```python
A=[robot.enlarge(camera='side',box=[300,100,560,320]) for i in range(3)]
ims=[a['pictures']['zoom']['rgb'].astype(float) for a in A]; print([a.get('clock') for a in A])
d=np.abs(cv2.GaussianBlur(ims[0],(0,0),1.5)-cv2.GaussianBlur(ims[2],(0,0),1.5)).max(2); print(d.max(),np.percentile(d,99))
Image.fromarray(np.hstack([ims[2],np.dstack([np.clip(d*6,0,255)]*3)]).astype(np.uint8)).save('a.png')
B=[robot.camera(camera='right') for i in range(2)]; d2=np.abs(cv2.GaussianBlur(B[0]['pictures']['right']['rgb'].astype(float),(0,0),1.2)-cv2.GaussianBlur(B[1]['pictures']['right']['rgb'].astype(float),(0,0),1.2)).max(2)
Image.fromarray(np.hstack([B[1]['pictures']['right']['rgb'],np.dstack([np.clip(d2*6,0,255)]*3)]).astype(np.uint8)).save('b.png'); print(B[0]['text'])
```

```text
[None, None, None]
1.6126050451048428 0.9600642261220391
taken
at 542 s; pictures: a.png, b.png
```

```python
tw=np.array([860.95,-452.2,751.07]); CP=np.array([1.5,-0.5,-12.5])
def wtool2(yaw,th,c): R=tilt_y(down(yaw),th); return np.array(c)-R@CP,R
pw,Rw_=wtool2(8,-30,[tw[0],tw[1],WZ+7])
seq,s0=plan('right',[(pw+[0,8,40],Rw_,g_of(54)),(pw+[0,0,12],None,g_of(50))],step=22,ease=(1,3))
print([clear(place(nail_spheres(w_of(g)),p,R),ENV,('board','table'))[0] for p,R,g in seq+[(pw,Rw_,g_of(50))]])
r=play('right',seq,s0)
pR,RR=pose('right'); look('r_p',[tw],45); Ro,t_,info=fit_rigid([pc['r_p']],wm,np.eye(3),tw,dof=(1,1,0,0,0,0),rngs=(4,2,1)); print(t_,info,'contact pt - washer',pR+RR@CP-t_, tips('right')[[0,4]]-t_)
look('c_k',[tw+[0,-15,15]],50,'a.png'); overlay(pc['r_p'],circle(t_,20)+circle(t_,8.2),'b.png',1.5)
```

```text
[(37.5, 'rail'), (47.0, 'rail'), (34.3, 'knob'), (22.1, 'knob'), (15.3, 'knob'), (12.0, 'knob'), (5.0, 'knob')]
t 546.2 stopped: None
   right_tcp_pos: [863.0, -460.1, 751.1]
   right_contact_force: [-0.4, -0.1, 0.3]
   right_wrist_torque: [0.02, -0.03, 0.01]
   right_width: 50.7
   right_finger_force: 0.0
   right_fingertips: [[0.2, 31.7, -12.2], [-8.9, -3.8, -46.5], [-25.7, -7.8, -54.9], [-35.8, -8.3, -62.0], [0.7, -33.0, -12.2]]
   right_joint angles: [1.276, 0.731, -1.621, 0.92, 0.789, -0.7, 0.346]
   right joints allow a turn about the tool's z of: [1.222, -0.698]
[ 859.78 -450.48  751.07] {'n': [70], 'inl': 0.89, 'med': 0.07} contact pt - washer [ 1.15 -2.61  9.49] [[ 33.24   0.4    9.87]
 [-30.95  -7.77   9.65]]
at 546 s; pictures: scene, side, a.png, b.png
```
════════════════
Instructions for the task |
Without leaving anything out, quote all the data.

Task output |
```python
A=[robot.enlarge(camera='side',box=[300,100,560,320]) for i in range(3)]
ims=[a['pictures']['zoom']['rgb'].astype(float) for a in A]; print([a.get('clock') for a in A])
d=np.abs(cv2.GaussianBlur(ims[0],(0,0),1.5)-cv2.GaussianBlur(ims[2],(0,0),1.5)).max(2); print(d.max(),np.percentile(d,99))
Image.fromarray(np.hstack([ims[2],np.dstack([np.clip(d*6,0,255)]*3)]).astype(np.uint8)).save('a.png')
B=[robot.camera(camera='right') for i in range(2)]; d2=np.abs(cv2.GaussianBlur(B[0]['pictures']['right']['rgb'].astype(float),(0,0),1.2)-cv2.GaussianBlur(B[1]['pictures']['right']['rgb'].astype(float),(0,0),1.2)).max(2)
Image.fromarray(np.hstack([B[1]['pictures']['right']['rgb'],np.dstack([np.clip(d2*6,0,255)]*3)]).astype(np.uint8)).save('b.png'); print(B[0]['text'])
```

```text
[None, None, None]
1.6126050451048428 0.9600642261220391
taken
at 542 s; pictures: a.png, b.png
```

```python
tw=np.array([860.95,-452.2,751.07]); CP=np.array([1.5,-0.5,-12.5])
def wtool2(yaw,th,c): R=tilt_y(down(yaw),th); return np.array(c)-R@CP,R
pw,Rw_=wtool2(8,-30,[tw[0],tw[1],WZ+7])
seq,s0=plan('right',[(pw+[0,8,40],Rw_,g_of(54)),(pw+[0,0,12],None,g_of(50))],step=22,ease=(1,3))
print([clear(place(nail_spheres(w_of(g)),p,R),ENV,('board','table'))[0] for p,R,g in seq+[(pw,Rw_,g_of(50))]])
r=play('right',seq,s0)
pR,RR=pose('right'); look('r_p',[tw],45); Ro,t_,info=fit_rigid([pc['r_p']],wm,np.eye(3),tw,dof=(1,1,0,0,0,0),rngs=(4,2,1)); print(t_,info,'contact pt - washer',pR+RR@CP-t_, tips('right')[[0,4]]-t_)
look('c_k',[tw+[0,-15,15]],50,'a.png'); overlay(pc['r_p'],circle(t_,20)+circle(t_,8.2),'b.png',1.5)
```

```text
[(37.5, 'rail'), (47.0, 'rail'), (34.3, 'knob'), (22.1, 'knob'), (15.3, 'knob'), (12.0, 'knob'), (5.0, 'knob')]
t 546.2 stopped: None
   right_tcp_pos: [863.0, -460.1, 751.1]
   right_contact_force: [-0.4, -0.1, 0.3]
   right_wrist_torque: [0.02, -0.03, 0.01]
   right_width: 50.7
   right_finger_force: 0.0
   right_fingertips: [[0.2, 31.7, -12.2], [-8.9, -3.8, -46.5], [-25.7, -7.8, -54.9], [-35.8, -8.3, -62.0], [0.7, -33.0, -12.2]]
   right_joint angles: [1.276, 0.731, -1.621, 0.92, 0.789, -0.7, 0.346]
   right joints allow a turn about the tool's z of: [1.222, -0.698]
[ 859.78 -450.48  751.07] {'n': [70], 'inl': 0.89, 'med': 0.07} contact pt - washer [ 1.15 -2.61  9.49] [[ 33.24   0.4    9.87]
 [-30.95  -7.77   9.65]]
at 546 s; pictures: scene, side, a.png, b.png
```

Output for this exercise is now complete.